My youngest sister Elizabeth and I have been having long conversations lately where we wonder about our Mom’s relationship with her older (and only) sister Wilma. Their age difference was also 14-15 years. I know my mother adored and missed Wilma because she took me, then me and Terry, then me, Terry and Lynn to visit her each year. And I remember watching her write letters. Lots of letters.
I’ve talked about my love of those long train trips trips from NYC to St. Louis, MO before. I enjoyed every minute, but can you imagine being a young woman of 25 with three babies traveling by train across country? The question we ask is, “Why did she move to NY when her whole family was in the St. Louis area?
I’ve never wondered why my parents married at City Hall with a Justice of the Peace, just accepted it at face value, but Elizabeth finds it inconceivable that they wouldn’t have had a wedding with all of Mom’s family in attendance. Maybe they didn’t accept my Yankee father… or his religion, and dealing with that was more than they wanted to do. Maybe money was an issue, Dad had just come home from the Korean war and was building a career. Maybe it seemed more romantic to them to elope. There is so much that we know nothing about…
(My parents. December 3, 1950. My mother’s jacket and skirt were the loveliest camel-colored velvet.)

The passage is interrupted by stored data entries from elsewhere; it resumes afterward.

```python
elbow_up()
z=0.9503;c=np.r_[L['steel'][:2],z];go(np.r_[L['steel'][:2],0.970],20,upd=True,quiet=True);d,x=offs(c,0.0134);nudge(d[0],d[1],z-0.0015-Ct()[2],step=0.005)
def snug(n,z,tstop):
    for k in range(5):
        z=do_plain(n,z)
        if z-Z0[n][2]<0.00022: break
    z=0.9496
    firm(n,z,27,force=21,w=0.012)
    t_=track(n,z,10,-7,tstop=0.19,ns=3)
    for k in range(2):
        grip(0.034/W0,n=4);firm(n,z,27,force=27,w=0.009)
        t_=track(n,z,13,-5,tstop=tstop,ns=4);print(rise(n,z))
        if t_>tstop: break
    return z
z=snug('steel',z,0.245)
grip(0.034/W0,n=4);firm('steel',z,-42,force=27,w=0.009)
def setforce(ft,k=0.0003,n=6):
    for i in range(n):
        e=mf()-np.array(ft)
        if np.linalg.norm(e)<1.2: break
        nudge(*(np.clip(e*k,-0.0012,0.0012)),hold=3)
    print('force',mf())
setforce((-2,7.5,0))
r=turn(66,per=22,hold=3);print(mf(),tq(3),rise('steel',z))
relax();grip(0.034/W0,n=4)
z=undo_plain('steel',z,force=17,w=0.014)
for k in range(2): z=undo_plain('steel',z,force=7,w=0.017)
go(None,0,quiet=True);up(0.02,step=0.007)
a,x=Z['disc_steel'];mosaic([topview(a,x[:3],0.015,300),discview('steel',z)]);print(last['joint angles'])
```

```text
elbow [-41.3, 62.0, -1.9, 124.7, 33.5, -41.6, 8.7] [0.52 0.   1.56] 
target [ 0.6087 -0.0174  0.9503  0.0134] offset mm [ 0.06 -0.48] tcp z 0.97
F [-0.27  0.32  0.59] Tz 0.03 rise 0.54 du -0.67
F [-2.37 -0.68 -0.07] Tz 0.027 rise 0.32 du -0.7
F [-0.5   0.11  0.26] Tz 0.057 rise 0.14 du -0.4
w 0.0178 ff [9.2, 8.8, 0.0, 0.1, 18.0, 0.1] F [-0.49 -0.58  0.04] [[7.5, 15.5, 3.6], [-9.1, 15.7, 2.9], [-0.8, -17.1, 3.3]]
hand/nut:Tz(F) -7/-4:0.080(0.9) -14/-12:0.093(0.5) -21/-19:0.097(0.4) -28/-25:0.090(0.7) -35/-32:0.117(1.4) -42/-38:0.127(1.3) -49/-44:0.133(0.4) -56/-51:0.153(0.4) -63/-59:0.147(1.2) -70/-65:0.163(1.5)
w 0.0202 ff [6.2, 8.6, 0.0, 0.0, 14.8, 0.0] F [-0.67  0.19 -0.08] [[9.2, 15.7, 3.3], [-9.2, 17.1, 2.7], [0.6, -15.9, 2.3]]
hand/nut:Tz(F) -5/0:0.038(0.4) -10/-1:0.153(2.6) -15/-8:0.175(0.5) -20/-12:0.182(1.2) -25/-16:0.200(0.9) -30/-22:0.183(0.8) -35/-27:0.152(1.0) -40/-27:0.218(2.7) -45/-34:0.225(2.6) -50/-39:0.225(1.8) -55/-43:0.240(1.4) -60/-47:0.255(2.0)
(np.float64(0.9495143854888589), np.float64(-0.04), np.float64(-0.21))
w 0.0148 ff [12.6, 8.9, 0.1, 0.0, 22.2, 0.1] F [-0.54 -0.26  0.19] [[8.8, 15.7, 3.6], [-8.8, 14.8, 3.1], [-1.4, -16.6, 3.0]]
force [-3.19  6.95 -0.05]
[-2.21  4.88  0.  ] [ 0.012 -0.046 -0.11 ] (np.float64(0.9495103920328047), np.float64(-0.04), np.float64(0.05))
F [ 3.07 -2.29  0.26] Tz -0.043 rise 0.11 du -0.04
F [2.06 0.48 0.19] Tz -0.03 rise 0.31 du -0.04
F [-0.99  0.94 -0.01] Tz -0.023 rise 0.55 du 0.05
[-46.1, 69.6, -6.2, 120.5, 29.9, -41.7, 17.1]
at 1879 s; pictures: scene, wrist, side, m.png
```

As we talk about this gap in our knowledge of our Mom, we wish that we’d been more present, asked her questions, listened between the lines to what she was saying. Well, just listened, period. Kids tend to be innately more self-centered.
With a house full of kids and all the work that caring for six other people entailed (Mom had the five of us girls by the time she was 35, birth control not being an option back then) I’m sure she didn’t have time to reminisce about her hopes or dreams, or why she made the choices she made. And having married at only 19, had she even had time to think about any of it yet, really?
There are so many questions that neither of us knew to ask. I think this would make a good book – asking everyone, asking all of you, “What do you wish you had asked your Mother while you could?” Please, please , please if you have a suggestion, leave it in the comments. Who knows where it’ll go?
She’s been gone 24 years now, and I almost miss her more, but the things I miss about her are different now; I miss the “her” that I never knew.